In the mid-1990s, 2000, and 2004, a series of decline points in the overall market share of guests needing rehabilitation services and, specifically, those requiring services related to orthopedic conditions served as a call to action for Ballard Healthcare, in Des Plaines, Illinois. In response, we developed new and distinctive clinical service lines in post-acute care for complex conditions while augmenting existing clinical services and exiting others. We also deinstitutionalized the physical environment to make it more comfortable and homelike. All of these efforts were made to continually improve outcomes and attract clients.
Yet, with the market's continued shift toward lifestyle-driven decisions, we desired a broader, holistic approach to address the needs of active adults requiring care. Our goal was to dispel the popular notion that skilled nursing facilities were only for the chronically ill or dying. A leadership conference in April 2005 presented the cruise ship “experience” as a method of delivering high-value, high-touch customer-focused service.
Immediately, this was seen as being adaptable as a clinical therapeutic intervention—one that focuses on mobility, activity, fitness, and well-being to improve the restoration/recovery of function and community reintegration, and/or minimize the rate of decline/loss of function (see figure on page 28). In incorporating all of these elements, the experience would address all of a guest's physical, social, cognitive, and emotional needs to enhance function, independence, and quality of life.

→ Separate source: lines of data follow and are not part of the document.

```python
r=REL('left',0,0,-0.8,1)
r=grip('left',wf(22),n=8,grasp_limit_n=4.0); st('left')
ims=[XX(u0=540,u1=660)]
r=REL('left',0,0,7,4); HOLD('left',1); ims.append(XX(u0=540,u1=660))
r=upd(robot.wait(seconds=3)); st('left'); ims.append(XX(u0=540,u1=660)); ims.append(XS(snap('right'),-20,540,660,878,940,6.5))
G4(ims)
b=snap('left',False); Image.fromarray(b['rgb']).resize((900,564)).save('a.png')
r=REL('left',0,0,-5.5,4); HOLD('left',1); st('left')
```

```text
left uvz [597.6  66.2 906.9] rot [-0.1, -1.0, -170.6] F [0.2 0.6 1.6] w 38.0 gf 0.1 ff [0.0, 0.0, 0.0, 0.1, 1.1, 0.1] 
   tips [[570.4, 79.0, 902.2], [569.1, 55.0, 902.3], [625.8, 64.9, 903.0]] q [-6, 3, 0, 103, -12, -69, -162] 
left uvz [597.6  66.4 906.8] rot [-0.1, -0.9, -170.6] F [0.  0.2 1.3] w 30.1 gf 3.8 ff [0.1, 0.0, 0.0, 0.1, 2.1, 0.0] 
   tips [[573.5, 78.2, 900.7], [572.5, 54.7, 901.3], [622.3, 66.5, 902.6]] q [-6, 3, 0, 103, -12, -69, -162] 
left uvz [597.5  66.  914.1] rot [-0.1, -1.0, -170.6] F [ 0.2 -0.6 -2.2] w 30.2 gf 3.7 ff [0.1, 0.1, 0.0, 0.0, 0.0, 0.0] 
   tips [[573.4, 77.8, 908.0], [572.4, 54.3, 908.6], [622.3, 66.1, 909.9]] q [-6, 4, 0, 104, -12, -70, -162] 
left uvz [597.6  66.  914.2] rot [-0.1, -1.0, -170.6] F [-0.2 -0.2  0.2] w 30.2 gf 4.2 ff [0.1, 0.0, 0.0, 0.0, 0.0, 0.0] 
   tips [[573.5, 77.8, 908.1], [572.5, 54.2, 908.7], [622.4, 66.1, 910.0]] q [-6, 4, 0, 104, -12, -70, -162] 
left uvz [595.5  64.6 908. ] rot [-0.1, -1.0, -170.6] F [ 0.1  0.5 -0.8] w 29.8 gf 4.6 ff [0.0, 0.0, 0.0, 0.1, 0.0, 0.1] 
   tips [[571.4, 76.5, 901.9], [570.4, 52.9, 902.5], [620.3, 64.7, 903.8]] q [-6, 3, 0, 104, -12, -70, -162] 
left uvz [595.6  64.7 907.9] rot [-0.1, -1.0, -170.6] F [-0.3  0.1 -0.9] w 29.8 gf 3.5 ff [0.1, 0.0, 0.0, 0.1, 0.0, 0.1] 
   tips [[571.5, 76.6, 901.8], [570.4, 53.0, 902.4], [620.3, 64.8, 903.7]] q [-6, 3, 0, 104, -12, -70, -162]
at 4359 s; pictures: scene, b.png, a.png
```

Consequently, in summer 2005, Ballard launched its initiative, Passage to Discovery, to enhance its guests' (patients') rehabilitation outcomes and quality of life by offering virtual land and sea cruises to destinations around the country and around the world.
Passengers and “Crew”
We designed this “travel” initiative with a twofold purpose: (1) to improve rehabilitation and quality of life for our guests and (2) to educate our staff about the “soft” non-clinical mechanism of the service culture.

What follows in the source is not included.